2人は結ばれ、再会を約束して義経は奥州へと旅立ちます。姫は義経の帰りを待ち続けまし
たが、再会はかないませんでした。姫は悲しみのあまり菅生川へと身を投げてしまうのです。

元来、芸能が盛んであったといわれる三河から発信された浄瑠璃姫の物語は、独特の節回し
をつけて語られ、浄瑠璃(節)として独自の発展をとげ、操(人形)と結びつくことで人形浄瑠璃
いうジャンルも生み出しました。




八丁味噌
家康生誕の岡崎城より西へ八丁はなれた八町村、ここにて・「八丁味噌カクキュー合資会社」
の始祖・久右ヱ門勝久が味噌の仕込みを始めたのが、八丁味噌の起こりと伝えられています。
この地方は、良質の大豆(矢作大豆と呼ばれる)を産出したうえ、花こう岩質の地盤からは良質
の天然水が湧き出しました。そして、矢作川の水運により、吉良地方の塩も入手し易く、味噌づく
りにとって三拍子揃った立地条件だったわけです。また、温度、湿度などの醸造に適した気候風
土と、仕込み蔵が四季の推移に対して見事に調和していたことも八丁味噌の誕生の大きな要因
になったともいえます。
八丁味噌の創業は江戸時代初期ですが、それ以前すでに優れた豆味噌を造る技術があり、
それによってできた味噌は風味の良さと長期保存ができ携行に便利なため、三河武士の兵糧と
しても愛されました。そして、徳川家康の江戸開府にともない、関東地方の人々に親しまれると共
に、大名の参勤交代により広く全国にその名を知られるところとなりました。

そんな訳で、お昼の食事は名物『味噌煮込みうどん』をいただきました。




桶狭間・古戦場跡
1560(永禄3)年5月19日、小勢の織田信長が今川義元の大軍を破った古戦場で国の史跡。
東海道では池鯉鮒(知立)宿と有松宿の間に位置するが、両軍とも東海道を通ってはいない。
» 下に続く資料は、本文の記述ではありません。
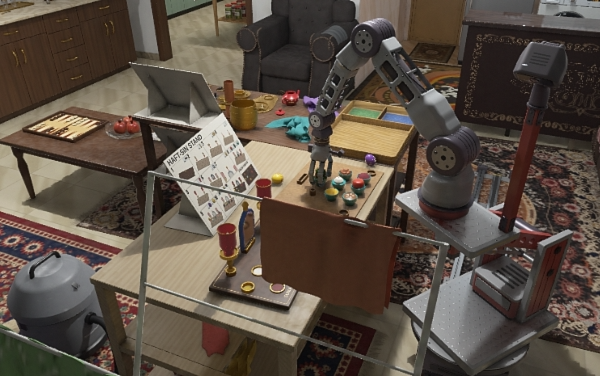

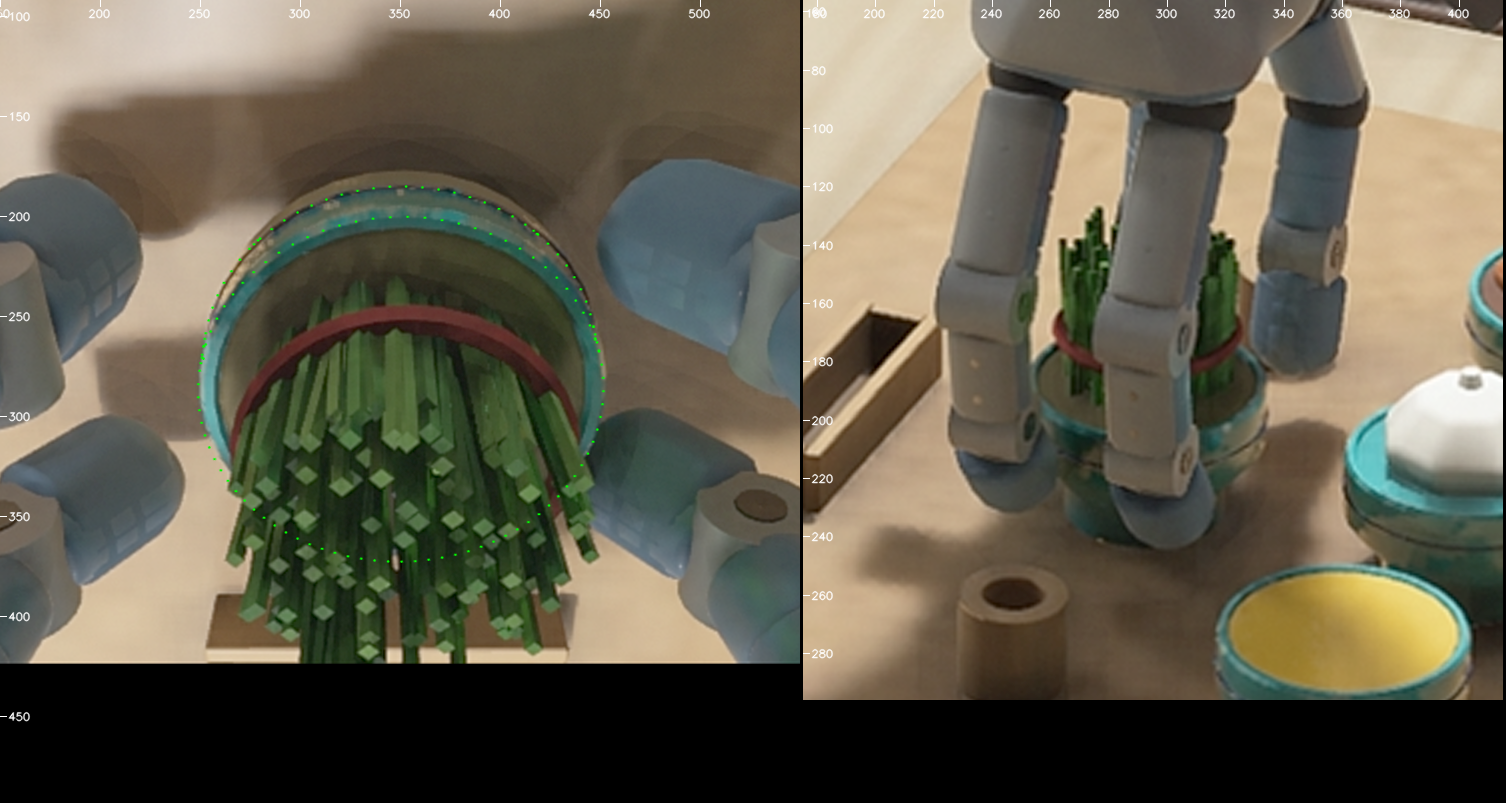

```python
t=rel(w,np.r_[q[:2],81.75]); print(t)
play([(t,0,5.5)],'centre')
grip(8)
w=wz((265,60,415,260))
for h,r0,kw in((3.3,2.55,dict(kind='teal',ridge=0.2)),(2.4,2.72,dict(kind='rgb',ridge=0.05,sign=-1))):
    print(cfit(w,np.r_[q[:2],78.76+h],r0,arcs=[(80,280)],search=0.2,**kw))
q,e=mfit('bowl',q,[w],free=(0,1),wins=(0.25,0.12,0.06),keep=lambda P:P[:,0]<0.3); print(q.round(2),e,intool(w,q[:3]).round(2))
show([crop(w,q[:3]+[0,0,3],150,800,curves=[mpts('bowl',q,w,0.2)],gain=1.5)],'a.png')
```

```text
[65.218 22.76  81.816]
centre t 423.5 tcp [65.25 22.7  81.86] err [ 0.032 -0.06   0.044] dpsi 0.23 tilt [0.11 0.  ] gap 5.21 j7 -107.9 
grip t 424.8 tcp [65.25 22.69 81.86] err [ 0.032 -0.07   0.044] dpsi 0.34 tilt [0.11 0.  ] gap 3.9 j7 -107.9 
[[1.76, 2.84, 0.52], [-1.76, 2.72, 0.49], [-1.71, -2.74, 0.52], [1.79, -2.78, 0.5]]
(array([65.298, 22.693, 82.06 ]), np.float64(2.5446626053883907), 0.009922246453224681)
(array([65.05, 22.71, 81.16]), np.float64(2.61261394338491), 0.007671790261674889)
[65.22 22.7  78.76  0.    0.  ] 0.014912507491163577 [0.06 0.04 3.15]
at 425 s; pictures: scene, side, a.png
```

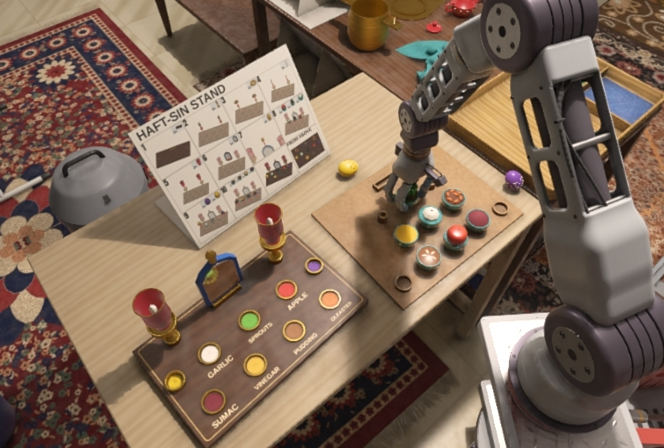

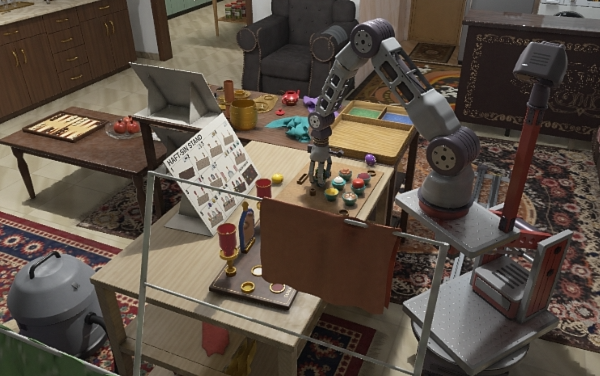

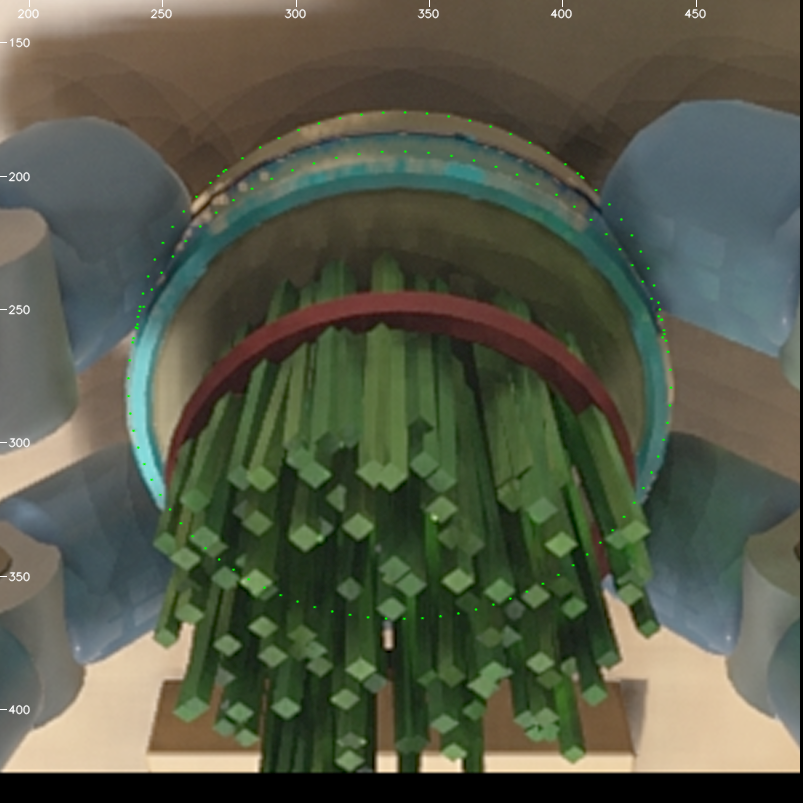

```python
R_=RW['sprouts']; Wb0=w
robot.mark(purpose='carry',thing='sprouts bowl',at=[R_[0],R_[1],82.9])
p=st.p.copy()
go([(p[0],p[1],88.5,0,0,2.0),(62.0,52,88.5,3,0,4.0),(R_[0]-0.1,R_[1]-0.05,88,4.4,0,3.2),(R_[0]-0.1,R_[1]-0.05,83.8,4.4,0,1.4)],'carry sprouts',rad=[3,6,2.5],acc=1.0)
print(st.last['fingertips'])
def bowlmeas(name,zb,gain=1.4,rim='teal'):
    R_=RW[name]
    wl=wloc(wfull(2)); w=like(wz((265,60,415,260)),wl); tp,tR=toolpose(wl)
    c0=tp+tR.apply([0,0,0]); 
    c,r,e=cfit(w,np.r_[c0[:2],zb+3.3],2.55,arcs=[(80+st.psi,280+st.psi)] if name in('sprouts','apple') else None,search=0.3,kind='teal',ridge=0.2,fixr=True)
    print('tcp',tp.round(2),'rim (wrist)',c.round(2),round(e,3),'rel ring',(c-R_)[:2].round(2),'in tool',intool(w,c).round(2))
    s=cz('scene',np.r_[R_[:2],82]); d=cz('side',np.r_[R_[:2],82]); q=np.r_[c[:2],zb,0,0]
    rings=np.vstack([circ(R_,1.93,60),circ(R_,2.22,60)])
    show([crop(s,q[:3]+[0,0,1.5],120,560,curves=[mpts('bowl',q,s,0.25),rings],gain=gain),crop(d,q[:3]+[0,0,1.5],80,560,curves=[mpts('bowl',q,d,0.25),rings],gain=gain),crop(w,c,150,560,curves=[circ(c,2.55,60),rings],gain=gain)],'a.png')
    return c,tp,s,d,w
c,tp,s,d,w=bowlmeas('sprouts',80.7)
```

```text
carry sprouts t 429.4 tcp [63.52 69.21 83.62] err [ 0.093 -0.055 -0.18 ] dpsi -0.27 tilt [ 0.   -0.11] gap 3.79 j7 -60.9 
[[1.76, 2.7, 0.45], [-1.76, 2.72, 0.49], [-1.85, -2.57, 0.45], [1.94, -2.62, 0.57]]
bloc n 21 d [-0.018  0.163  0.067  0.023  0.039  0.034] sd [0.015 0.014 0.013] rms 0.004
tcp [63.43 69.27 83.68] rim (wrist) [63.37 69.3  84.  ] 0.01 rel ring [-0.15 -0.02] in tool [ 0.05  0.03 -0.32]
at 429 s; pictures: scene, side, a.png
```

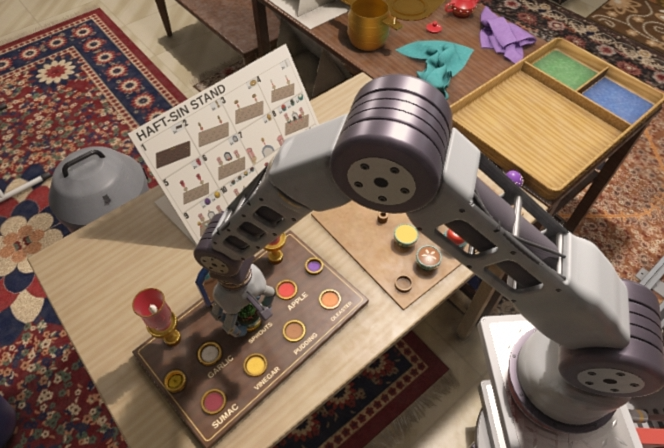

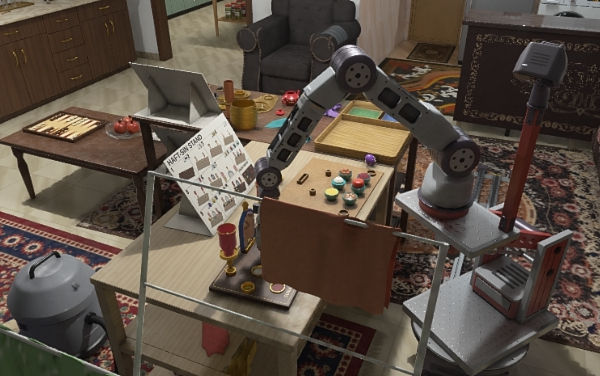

今は、当時の面影は全然無い住宅地の一画の小さな公園が、古戦場跡とされています。












鳴海と有松
鳴海と有松は隣町で,どちらも絞りで有名ですが,
もとは有松で作った品物を鳴海で販売していたようです


鳴海は戦国時代、織田家と今川家の勢力の境界でした。そのためここにはかつて鳴海城がありました。
なお鳴海城は戦国時代に廃城になっています。
また鳴海という名が示しているように、このあたりはかつては海に近かったと言われています。やがて
土砂の堆積などで海は遙か遠くなり、
♪、遠くなり 近くなるみ(鳴海)の浜千鳥 鳴く音に 汐のみちひをぞ 知る
とも詠まれたかつての風情は今では見ることができませんが・・・



東海道の古い町並みの風情が残る有松を歩きました。


有松・鳴海・絞り
有松の絞会館では、絞りの実演と、絞りの染めした品の、展示がなされてます。